Une bonne chose d'avoir surmonter cet a-priori car le récit m'a d'emblée emballée.
Irie Fuyuko a 34 ans, travaille comme correctrice, d'abord dans une maison d'édition puis en free-lance. Sa vie au départ est réglée comme les feuilles quadrillées japonaises: travail, pas de petits amis, pas de sortie, travail, pas d'alcool, et toujours travail, travail, travail. Seul "point de fantaisie" dans son univers: se promener la nuit de son anniversaire (le 25 décembre, d'où son prénom qui signifie "Enfant de l'hiver") pour contempler les lumières, qu'elles soient artificielles ou des étoiles.

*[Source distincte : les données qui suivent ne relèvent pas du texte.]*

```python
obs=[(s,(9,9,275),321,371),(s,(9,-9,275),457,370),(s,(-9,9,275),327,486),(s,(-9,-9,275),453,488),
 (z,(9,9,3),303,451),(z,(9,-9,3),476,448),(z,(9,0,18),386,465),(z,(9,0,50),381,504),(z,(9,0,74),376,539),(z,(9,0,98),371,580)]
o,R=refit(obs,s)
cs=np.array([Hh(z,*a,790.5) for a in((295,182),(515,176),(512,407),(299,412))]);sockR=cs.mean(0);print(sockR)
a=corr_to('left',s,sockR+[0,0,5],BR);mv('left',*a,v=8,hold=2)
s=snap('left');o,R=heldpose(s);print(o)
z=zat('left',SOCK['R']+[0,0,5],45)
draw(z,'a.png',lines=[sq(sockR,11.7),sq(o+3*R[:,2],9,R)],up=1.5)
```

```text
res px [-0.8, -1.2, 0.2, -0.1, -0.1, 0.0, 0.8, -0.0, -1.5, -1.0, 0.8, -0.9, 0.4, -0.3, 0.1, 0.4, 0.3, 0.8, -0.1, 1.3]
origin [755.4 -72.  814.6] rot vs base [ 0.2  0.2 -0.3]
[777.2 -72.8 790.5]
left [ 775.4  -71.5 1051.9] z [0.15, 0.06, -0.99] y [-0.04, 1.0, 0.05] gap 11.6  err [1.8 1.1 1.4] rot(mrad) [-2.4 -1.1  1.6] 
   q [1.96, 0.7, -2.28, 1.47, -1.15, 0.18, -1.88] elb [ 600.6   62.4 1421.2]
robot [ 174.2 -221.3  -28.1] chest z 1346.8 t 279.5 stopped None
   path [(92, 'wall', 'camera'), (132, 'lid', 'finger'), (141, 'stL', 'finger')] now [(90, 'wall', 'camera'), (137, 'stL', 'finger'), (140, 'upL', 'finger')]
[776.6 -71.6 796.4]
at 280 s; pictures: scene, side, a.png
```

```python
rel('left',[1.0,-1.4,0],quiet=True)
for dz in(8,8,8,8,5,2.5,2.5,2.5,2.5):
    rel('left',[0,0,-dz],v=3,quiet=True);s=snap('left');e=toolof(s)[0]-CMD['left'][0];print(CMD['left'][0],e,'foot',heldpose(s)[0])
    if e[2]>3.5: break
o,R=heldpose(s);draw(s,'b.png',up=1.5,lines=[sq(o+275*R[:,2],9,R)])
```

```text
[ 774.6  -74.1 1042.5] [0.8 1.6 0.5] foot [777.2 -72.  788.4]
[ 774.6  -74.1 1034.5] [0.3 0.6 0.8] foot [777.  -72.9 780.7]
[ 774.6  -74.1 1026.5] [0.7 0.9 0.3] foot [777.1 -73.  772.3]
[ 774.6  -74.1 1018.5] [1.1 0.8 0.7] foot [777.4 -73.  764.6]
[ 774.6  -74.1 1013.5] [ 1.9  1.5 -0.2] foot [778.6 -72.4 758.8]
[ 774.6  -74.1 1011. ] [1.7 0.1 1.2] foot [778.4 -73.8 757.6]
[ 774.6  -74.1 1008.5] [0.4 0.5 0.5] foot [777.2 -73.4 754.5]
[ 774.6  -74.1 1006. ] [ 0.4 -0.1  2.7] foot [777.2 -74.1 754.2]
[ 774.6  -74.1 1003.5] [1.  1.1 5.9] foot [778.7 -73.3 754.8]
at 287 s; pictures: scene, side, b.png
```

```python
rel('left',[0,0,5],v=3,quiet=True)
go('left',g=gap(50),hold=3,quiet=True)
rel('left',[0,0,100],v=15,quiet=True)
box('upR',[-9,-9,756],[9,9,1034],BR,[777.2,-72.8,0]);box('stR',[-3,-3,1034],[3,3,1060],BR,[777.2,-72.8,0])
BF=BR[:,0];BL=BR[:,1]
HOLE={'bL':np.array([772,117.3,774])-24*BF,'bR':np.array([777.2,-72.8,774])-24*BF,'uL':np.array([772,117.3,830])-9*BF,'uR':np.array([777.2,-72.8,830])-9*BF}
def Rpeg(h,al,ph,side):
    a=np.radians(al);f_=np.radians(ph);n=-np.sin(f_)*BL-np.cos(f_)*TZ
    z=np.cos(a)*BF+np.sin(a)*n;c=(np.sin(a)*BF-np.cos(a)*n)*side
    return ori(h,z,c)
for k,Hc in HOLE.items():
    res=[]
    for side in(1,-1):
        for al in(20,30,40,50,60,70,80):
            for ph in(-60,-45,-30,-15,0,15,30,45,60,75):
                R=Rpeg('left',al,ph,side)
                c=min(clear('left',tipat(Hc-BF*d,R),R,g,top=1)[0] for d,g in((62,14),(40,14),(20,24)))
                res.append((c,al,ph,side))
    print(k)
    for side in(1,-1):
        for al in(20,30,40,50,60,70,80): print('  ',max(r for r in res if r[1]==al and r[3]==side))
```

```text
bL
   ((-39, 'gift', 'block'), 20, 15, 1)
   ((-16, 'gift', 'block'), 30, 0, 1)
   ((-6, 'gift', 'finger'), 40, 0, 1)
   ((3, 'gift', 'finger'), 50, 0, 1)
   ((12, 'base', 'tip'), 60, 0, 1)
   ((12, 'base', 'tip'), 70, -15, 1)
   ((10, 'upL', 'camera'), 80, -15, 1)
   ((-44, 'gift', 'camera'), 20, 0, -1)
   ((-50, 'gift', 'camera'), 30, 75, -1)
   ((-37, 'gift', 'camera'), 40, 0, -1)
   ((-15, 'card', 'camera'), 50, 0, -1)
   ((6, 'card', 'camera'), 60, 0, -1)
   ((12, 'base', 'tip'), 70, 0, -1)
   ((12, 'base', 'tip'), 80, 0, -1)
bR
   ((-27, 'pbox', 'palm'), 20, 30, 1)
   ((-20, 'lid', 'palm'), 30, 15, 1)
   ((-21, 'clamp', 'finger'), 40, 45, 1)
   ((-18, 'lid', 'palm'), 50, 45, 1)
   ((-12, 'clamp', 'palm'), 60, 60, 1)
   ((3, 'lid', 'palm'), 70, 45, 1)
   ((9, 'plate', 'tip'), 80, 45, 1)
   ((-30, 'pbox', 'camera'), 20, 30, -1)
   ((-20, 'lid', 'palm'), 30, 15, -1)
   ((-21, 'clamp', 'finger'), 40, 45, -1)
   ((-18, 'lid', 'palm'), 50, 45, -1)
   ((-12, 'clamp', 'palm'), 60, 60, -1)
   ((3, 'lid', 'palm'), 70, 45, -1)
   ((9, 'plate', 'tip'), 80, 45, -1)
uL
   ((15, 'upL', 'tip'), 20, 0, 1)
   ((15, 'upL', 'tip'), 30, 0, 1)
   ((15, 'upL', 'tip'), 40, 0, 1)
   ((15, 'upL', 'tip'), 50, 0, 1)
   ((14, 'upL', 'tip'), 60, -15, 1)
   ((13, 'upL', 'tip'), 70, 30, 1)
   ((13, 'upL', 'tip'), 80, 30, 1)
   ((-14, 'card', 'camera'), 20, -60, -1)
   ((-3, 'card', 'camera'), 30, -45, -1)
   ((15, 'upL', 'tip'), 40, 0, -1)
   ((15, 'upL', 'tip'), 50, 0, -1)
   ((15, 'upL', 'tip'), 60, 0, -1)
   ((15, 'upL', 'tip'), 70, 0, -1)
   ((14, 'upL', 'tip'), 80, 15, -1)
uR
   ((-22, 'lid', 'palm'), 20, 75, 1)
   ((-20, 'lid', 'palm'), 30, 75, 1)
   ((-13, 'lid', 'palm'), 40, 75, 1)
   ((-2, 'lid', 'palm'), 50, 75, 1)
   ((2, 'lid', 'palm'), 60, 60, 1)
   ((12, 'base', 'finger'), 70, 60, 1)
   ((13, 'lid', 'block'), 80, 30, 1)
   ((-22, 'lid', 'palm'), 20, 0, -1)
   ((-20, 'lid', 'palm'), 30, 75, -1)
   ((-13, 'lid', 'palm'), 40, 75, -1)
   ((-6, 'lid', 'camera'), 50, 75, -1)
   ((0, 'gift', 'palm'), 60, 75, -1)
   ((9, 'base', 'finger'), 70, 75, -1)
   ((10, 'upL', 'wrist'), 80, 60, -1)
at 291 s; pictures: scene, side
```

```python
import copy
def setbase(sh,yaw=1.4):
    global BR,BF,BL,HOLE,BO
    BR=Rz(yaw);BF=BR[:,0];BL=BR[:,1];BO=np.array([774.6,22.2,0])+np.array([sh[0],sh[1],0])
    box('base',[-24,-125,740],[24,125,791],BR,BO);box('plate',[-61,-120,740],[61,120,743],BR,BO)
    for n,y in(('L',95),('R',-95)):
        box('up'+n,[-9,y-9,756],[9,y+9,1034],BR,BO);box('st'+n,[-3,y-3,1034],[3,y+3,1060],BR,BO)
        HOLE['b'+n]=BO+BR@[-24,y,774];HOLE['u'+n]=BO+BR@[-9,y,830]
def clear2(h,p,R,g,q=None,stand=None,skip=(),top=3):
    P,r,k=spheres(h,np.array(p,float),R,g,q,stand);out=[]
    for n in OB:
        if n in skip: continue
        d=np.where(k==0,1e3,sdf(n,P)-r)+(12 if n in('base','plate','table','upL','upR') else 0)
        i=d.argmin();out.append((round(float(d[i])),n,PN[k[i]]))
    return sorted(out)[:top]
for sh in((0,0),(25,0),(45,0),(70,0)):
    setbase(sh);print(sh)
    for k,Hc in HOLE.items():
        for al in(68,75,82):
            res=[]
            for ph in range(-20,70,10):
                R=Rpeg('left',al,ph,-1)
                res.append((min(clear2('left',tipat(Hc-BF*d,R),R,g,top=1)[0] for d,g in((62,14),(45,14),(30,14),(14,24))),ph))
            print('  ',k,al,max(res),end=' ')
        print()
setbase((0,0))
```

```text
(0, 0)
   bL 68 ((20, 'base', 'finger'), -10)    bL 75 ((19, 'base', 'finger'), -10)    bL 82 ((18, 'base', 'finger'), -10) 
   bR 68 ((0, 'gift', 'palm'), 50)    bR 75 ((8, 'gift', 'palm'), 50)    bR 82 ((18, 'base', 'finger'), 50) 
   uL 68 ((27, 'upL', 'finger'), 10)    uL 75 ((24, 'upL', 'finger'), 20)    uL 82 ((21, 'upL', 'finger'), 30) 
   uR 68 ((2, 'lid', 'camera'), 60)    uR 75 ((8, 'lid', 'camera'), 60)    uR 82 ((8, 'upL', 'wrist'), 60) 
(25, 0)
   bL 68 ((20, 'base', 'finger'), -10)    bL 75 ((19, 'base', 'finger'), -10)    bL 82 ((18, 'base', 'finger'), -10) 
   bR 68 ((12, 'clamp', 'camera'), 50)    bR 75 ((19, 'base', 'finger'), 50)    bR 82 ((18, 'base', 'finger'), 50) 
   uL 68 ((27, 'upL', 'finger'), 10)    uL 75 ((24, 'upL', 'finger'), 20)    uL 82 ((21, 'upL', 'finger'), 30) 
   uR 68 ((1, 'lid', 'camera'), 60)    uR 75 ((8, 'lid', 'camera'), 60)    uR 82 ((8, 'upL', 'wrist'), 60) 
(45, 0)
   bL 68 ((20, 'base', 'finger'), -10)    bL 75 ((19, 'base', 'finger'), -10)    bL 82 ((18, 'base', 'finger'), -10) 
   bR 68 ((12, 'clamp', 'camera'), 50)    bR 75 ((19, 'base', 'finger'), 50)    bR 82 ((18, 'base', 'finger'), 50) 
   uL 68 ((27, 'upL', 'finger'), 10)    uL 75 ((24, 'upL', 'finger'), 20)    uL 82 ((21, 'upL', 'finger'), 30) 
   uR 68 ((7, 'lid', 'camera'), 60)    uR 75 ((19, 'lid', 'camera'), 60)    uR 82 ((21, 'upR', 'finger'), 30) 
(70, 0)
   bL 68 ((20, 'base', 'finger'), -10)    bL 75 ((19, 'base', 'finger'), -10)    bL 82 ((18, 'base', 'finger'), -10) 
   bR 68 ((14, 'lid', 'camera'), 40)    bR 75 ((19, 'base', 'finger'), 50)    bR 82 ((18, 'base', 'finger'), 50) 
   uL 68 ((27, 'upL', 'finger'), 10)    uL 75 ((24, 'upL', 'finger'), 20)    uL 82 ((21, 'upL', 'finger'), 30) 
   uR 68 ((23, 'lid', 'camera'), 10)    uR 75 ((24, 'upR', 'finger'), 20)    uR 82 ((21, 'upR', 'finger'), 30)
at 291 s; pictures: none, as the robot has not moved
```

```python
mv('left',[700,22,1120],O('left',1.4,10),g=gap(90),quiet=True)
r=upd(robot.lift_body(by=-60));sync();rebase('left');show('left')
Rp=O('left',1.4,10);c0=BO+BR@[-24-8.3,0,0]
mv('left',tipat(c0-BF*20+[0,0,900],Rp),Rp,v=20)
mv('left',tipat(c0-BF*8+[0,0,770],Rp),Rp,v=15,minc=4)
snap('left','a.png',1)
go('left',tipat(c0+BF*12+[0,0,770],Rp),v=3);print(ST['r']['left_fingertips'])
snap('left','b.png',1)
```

Son caractère est extrêmement réservé. elle parle peu, a une confiance en elle qui frôle le négatif. Elle se met peu à peu à boire pour pouvoir supporter les inévitables rapports à ses semblables humains, tombant dans l'alcoolisme.
C'est dans cette situation qu'elle fait la connaissance de Mr Mitsutsuka, un professeur cinquantenaire de sciences physiques. Cette rencontre marque un point de nouveau départ pour Fuyuko, très lent, voire chaotique car on ne revient pas comme cela sur plus de 30 ans de quasi invisibilité sociale.
A-travers sa narratrice ou des personnages gravitant autour d'elle, Kawakami Mieko aborde des sujets sociaux d'importance: la condition de la femme japonaise, au travail comme dans son couple (l'accroissement des couples "sexless" bien étudié par Muriel Jolivet dans son ouvrage sur la jeunesse japonaise, les brimades en milieu professionnel, ...), le conformisme de façade, l'alcoolisme, etc...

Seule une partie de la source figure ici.